Книга Спасая Амели - Кэти Гольке
Шрифт:
Интервал:
Закладка:
Фридрих ударил себя по ладони кулаком – так сильно он злился на этого жестокого, бесчувственного врача. В Институте Лия была не в силах говорить. Она вылетела из здания, Фридрих помчался за ней, еще не понимая, что же произошло. Он с ума сходил от беспокойства, но поспешил отвезти жену домой. А когда они приехали – тут она не выдержала. От ее рыданий внутри у Фридриха все переворачивалось.
Даже сейчас он сомневался, что она все ему рассказала.
Неделю спустя Фридриху дали увольнительную, но Лия осталась безучастной. Она сидела и смотрела в окно. Он помахал рукой у нее перед лицом, а она даже не заметила этого. Ему казалось, что, если бы она опять расплакалась, ей стало бы легче. Но слез не было. По крайней мере, Лия не плакала, когда он находился рядом. Фридрих молился, чтобы с бабушкой она вела себя иначе. С бабушкой Лия точно расслабится, и на душе у нее станет легче.
Военную часть Фридриха скоро отправляют на фронт. Он сказал командиру, что у него заболела жена, и умолял отпустить его повидать ее в последний раз. Когда речь шла о Лии, Фридрих забывал о гордости. Но его жена даже глазом не моргнула. Когда он целовал ее на прощанье, она прильнула к его груди, потом отстранилась, всей своей позой, опущенными плечами выражая смирение.
Фридрих вздохнул, положил брусок на верхнюю полку, прибрал на верстаке. Он всегда и везде наводил порядок. Однако порядок его уже не радовал.

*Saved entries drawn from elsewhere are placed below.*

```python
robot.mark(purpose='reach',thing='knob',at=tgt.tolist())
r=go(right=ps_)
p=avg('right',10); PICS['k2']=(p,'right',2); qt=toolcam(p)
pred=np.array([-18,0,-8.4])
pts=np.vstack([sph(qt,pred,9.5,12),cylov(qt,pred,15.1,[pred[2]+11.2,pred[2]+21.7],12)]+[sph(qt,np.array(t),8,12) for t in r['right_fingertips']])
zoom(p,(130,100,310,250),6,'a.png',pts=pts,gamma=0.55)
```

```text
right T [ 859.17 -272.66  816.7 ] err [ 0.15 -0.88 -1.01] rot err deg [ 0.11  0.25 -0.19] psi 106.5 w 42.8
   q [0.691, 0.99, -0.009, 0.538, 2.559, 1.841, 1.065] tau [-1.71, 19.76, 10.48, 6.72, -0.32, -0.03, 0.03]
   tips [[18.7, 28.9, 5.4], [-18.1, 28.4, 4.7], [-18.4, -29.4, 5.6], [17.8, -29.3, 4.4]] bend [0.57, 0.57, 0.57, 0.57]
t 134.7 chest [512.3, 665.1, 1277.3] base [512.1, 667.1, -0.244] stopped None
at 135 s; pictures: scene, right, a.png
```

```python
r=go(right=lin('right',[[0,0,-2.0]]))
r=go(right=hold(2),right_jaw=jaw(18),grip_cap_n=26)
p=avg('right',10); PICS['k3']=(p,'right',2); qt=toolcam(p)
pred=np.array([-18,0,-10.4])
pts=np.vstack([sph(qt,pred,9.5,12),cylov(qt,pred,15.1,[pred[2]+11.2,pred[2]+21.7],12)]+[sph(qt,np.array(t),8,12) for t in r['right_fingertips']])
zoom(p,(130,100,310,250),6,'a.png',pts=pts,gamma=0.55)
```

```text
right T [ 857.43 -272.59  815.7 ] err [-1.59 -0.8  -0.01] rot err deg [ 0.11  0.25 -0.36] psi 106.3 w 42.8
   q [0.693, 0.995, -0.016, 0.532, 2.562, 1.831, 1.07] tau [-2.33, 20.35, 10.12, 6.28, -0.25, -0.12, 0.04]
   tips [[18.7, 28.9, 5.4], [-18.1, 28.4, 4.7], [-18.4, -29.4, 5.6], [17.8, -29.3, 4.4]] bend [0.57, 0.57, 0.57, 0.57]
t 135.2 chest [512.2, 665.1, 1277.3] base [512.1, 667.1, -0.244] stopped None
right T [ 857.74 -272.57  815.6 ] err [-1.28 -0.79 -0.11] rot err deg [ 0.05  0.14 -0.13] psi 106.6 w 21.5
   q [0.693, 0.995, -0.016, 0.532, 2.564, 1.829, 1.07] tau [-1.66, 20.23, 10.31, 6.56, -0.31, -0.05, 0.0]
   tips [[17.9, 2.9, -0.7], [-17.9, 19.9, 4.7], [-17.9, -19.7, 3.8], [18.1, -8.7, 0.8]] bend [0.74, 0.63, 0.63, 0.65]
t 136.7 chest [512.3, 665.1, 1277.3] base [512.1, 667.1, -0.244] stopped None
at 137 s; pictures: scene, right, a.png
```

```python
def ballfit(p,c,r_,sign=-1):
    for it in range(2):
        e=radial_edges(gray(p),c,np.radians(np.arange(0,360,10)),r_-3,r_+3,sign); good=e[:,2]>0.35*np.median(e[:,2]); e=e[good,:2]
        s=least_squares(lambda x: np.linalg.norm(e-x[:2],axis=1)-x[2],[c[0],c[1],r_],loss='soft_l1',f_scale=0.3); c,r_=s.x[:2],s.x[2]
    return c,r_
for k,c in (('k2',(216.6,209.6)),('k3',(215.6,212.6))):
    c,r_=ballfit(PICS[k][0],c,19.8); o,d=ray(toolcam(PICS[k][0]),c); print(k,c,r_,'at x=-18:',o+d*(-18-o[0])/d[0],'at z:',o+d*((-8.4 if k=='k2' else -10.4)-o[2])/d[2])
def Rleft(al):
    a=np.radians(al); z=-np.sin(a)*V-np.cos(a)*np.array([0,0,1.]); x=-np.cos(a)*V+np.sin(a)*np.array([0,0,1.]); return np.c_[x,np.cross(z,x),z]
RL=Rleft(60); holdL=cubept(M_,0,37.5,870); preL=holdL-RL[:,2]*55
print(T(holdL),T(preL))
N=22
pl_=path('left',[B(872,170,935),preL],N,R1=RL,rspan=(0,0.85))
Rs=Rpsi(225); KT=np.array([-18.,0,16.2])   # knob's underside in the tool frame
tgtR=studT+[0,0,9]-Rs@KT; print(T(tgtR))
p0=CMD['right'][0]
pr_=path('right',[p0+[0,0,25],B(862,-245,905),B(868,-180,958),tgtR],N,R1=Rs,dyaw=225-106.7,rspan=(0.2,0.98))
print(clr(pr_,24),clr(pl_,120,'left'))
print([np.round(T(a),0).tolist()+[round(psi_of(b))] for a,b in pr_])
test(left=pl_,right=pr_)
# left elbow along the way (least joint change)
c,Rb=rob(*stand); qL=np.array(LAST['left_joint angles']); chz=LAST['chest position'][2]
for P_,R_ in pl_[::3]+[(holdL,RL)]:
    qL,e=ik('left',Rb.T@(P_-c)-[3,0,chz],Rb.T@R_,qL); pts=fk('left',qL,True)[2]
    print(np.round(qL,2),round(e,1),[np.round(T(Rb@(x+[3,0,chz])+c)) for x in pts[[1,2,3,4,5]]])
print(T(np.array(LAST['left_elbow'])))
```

Он как раз закрывал двери мастерской, когда заметил, что в скульптурной группе, изображавшей Рождество Христово, которая была выставлена в витрине мастерской, не хватало младенца Иисуса.
Это сделал Генрих Гельфман – все всякого сомнения. За минувший месяц этот шестилетний сорванец дважды утаскивал фигурку. Фридрих нахмурился. Дверь в мастерскую всегда заперта. Как мальчишка мог войти? Мужчина осмотрел дверь. Никаких следов проникновения. «Что движет этим ребенком? Он наверняка знает, что если не я, то родители и священник обязательно накажут его за воровство!»
Будь у Фридриха время, он бы вырезал младенца Иисуса мальчишке на память, но пропавшая фигурка была слишком ценной, чтобы смириться с кражей, к тому же она являлась частью композиции – композиции, которую он вырезал, когда они с Лией больше чем когда-либо надеялись на чудо.
Но даже несмотря на это у Фридриха не хватило духу заглянуть к Генриху домой. Мужчина написал Лии записку с просьбой при случае уладить этот вопрос с ребенком или его родителями. Возможно, у нее появится занятие. Если же нет – в конце концов, это просто дерево.
* * *
Хильда Брайшнер, бабушка Лии, которая с самого рождения внучки прогоняла поцелуями все ее обиды и печали, в этой беде помочь не могла. Лия ничего ей не рассказывала, пока часть Фридриха не перебросили на новое место дислокации.
– А ты сказала этому врачу, что твою мать изнасиловали? Что она не виновата в том, что забеременела?
– Он сам все прекрасно знает! – Лия рыдала в объятьях пожилой женщины. – Он ответил, что, наверное, она своим видом провоцировала мужчин. Наверняка она сама этого захотела.
– Неправда!
Бабушку трясло от негодования. Но эмоциями делу не поможешь, да и дочь ее давным-давно умерла и постоять за себя не сможет.
– Он сказал, что стерилизация – процесс необратимый. Что он, даже если бы захотел, ничего не смог бы сделать. Сказал, что с такой родословной нам никогда не позволят усыновить ребенка, не разрешат опекать ни одного малыша. И добавил, что мне, как и моей матери, доверять нельзя.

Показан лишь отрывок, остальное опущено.